Photo credit: Plann / CC from 4.0
Last week, a report indicated that TikTok has stored sensitive financial information of creators on servers in China — where government officials can unilaterally demand access to company records. Now, a former ByteDance executive says the Chinese Communist Party (CCP) previously accessed the TikTok data of Hong Kong protesters.
The more recent of the troubling claims surfaced in one Wall Street Journal Report focusing on the claims of a certain Yintao Yu. Yu, who currently resides in California, is said to have served as the technical lead for ByteDance’s US operations between August 2017 and November 2018, working for the Beijing-headquartered company in both the Chinese capital and Los Angeles.
In early May 2023, amid ongoing TikTok control and related government-level bans, Yu filed a wrongful termination lawsuit against ByteDance. According to the shocking complaint, the engineer was fired from the company after allegedly disclosing troubling behavior he observed at work — including allegedly ByteDance granting the CCP free access to users’ TikTok data in the US .
Notwithstanding the alleged existence of a backdoor through which the CCP can access data, TikTok has long denied sharing user information with Beijing. (An alleged misdirection in TikTok CEO Shou Zi Chew’s testimony before Congress in March forced Yu to pursue legal action, according to his attorney.) But the CCP owns a portion of ByteDance, which admitted in 2022 that its employees were illegitimate journalists had accessed the user data of two people.

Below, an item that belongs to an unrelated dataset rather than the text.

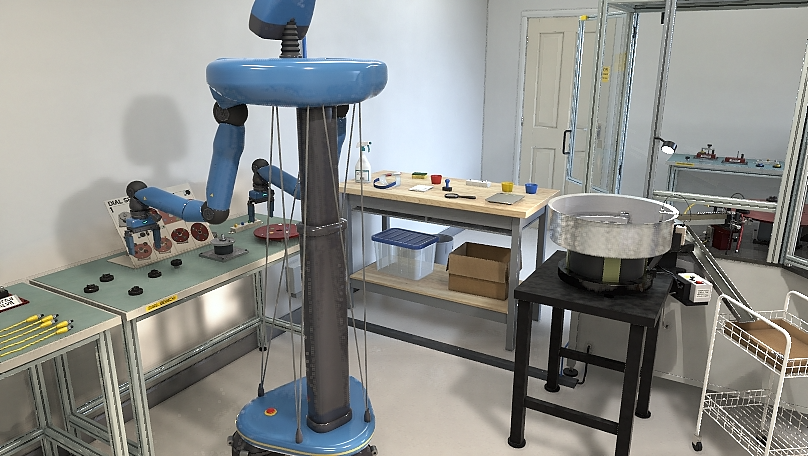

In a new filing, Yu alleges that a committee of CCP members used TikTok to obtain the “network information, SIM card identifiers and IP addresses” of “Hong Kong civil rights activists and protesters” to determine their identities and locations , Per diary.
Logic, of course, suggests that the same committee (as well as other CCP members) would be in no hurry to relinquish the “superuser” credential that allegedly provided access to the data half a decade ago. (At least at this point, ByteDance also stored “everyone’s direct messages, search histories, and viewed content,” according to the report on the most recent filing related to Yu’s complaint.)
In any event, in a statement, a ByteDance spokesperson predictably denied the “baseless allegations” at hand, describing the former employee’s allegations as “clearly intended to attract media attention.”
As TikTok evades further government scrutiny — including possible sweeping bans in the US and elsewhere — in the coming months, it’s possible that exposing alleged shortcomings in protecting user privacy could have significant political ramifications. For now, however, the short-form app continues to host promotional events, expands into music and beyond (including the development of an AI chatbot), and emphasize the supposedly positive aspects of its reach and impact.